Le batave poursuit ainsi la phase science fiction de son œuvre, deux ans après Robocop. Le film suit les aventures de Doug Quaid, un ouvrier dans le bâtiment dans un futur proche. Après une expérience ayant mal tourné, celui-ci découvre qu'il est en fait un agent secret et que sa femme est une espionne chargée de veiller à la bonne marche de son reconditionnement mental. A moins que tout ceci ne soit qu'un rêve...

Car, et c'est là l'une des forces du film de Verhoeven, le doute subsiste jusqu'au bout. S'agit-il là d'un rêve découlant d'une expérience, ou bien est ce la réalité? Le réalisateur multiplie les fausses pistes et les indices de façon jouissive, et bien malin qui saura, même après plusieurs visionnages, discerner avec certitude le vrai du faux. Bâti comme un gigantesque jeu de rôle, le film s'amuse à nous perdre dans ses méandres, parachutant le spectateur dans une tentaculaire ville-monde sur la planète Mars.

Les scènes de poursuites s'enchainent à un rythme effréné, les répliques bien senties fusent, et comment ne pas garder un souvenir ému pour ce personnage, certes plus que secondaire, mais malgré tout marquant, de prostituée martienne ayant la particularité d'avoir un troisième sein (entre les deux premiers)? On l'aura compris, un certain second degré règne, ce qui n'est pas plus mal, son absence faisant défaut à un Starship Troopers du même réalisateur...
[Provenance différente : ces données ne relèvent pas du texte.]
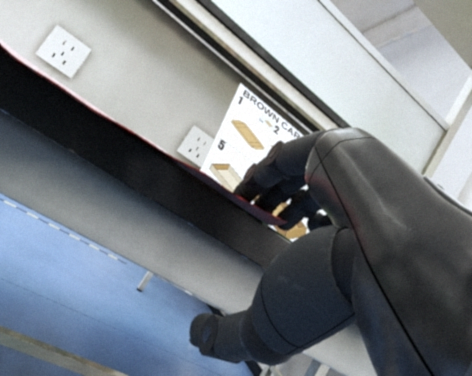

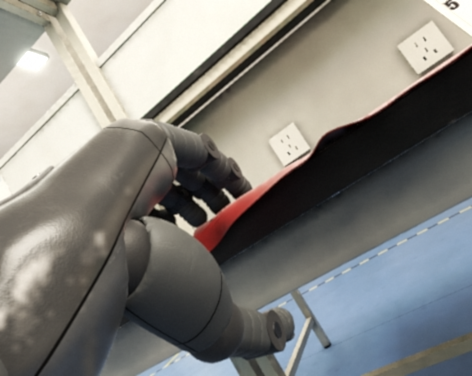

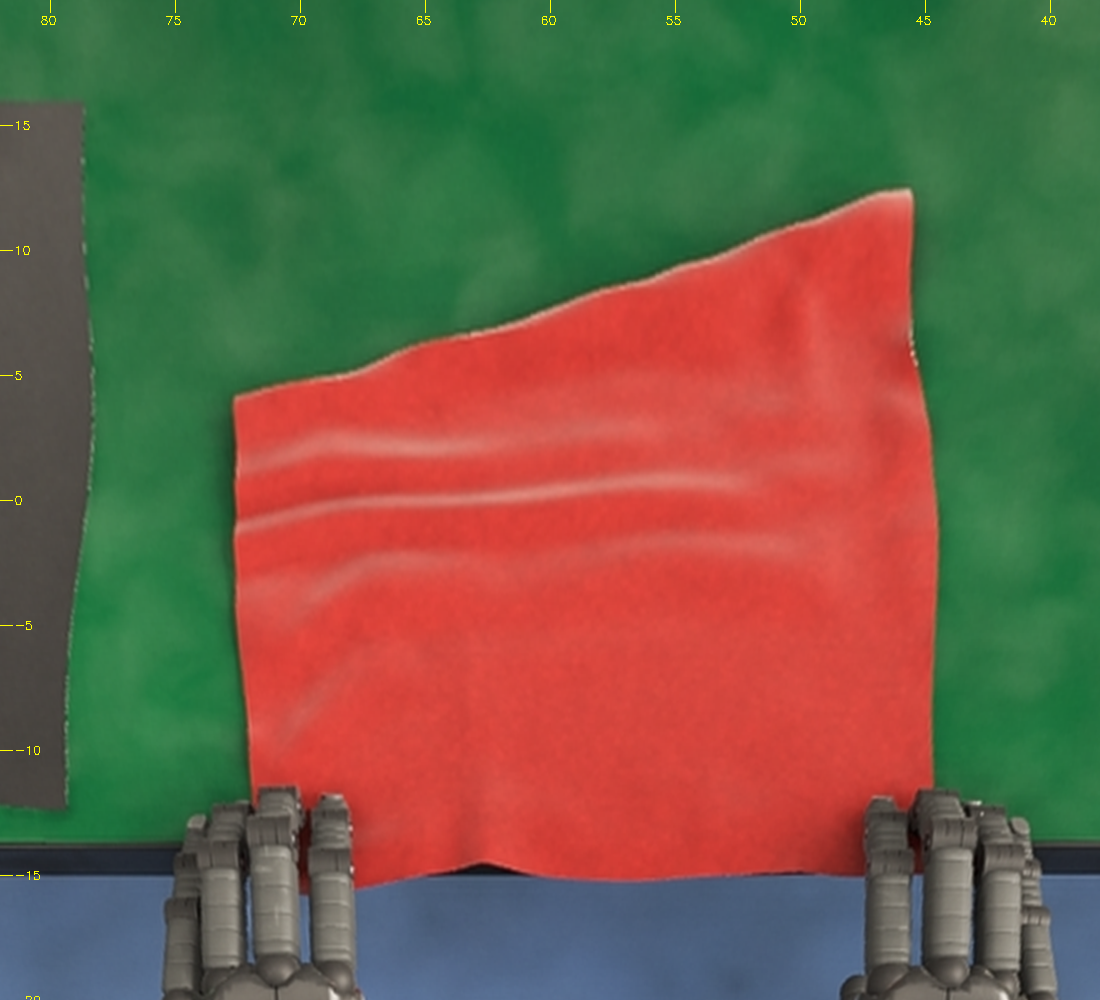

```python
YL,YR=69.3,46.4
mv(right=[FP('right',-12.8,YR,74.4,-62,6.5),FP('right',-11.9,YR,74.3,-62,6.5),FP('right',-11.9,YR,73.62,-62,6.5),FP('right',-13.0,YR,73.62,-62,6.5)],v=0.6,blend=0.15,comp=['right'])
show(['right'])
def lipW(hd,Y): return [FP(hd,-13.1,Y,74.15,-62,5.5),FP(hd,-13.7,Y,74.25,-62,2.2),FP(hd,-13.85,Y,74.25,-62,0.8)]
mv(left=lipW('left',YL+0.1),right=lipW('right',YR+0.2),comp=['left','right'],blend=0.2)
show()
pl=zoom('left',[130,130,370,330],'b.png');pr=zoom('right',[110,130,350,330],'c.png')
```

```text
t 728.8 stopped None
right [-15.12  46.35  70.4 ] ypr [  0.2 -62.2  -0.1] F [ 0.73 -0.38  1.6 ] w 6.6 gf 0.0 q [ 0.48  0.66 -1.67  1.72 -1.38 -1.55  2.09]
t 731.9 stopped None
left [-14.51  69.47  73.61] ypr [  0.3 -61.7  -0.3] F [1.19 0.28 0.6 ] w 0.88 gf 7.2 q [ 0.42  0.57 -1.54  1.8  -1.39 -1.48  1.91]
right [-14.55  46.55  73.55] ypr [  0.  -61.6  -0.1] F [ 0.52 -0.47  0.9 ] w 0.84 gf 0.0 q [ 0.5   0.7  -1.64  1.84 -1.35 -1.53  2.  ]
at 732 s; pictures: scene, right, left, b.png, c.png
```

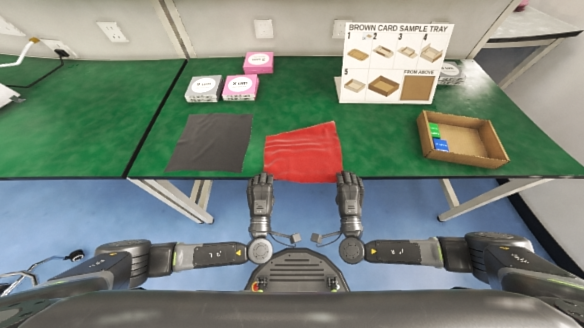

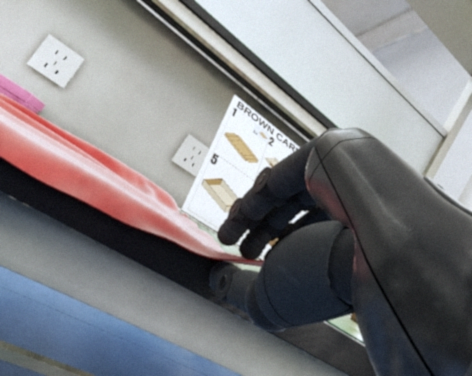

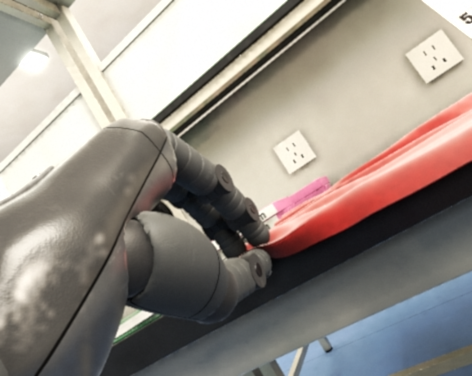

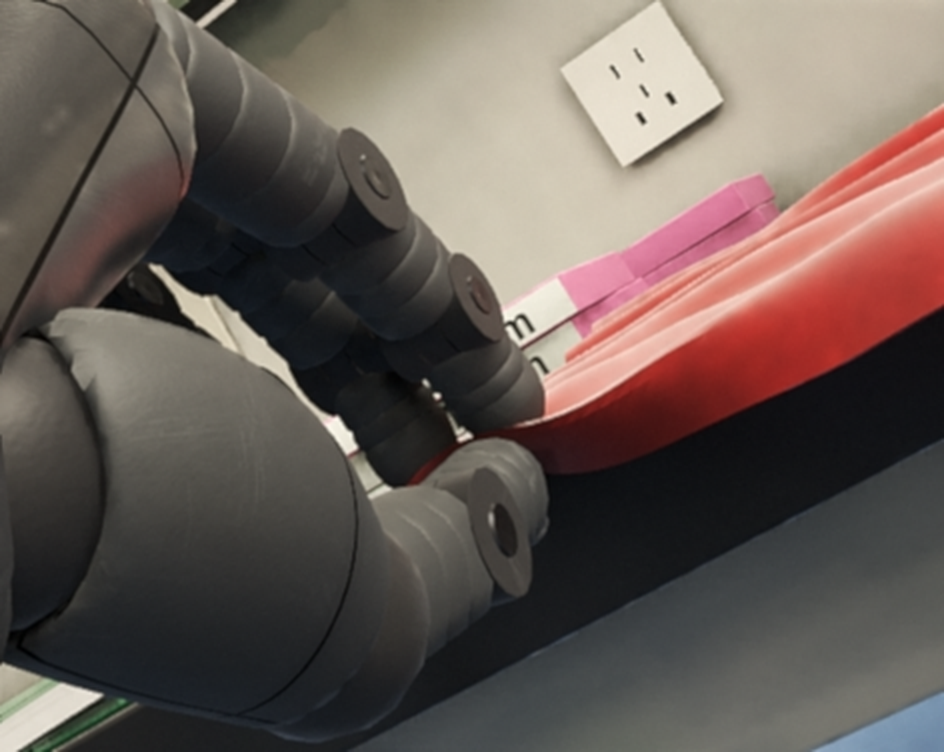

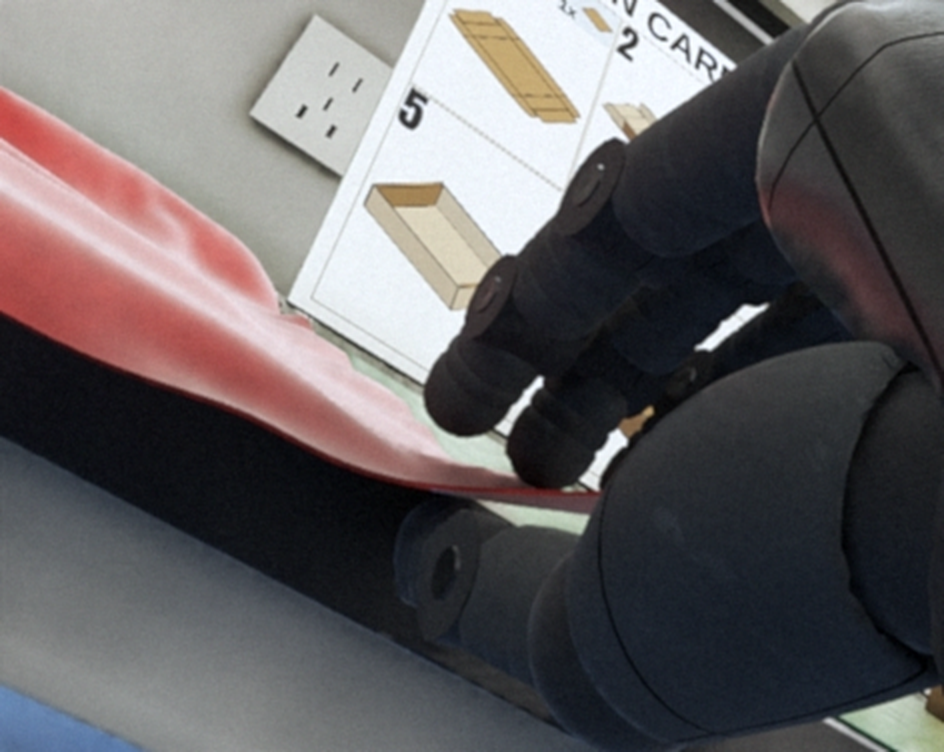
Le casting est une autre force de Total Recall. Joué avec beaucoup d'assurance par le futur gouverneur de la Californie, monsieur Schwarzenegger en personne, Doug Quaid expose ses gros bras et ses faiblesses intérieures avec la même conviction. Face à lui, dans un de ses premiers grands rôles, Sharon Stone joue la mystérieuse femme fatale avec beaucoup de talent, deux ans avant de crever l'écran dans Basic Instinct, du même réalisateur.

Malgré les années, et un petit côté désormais un peu kitsch, Total Recall se voit avec toujours autant de plaisir, d'ici à ce qu'on ait compris s'il s'agissait (ou non) d'un rêve...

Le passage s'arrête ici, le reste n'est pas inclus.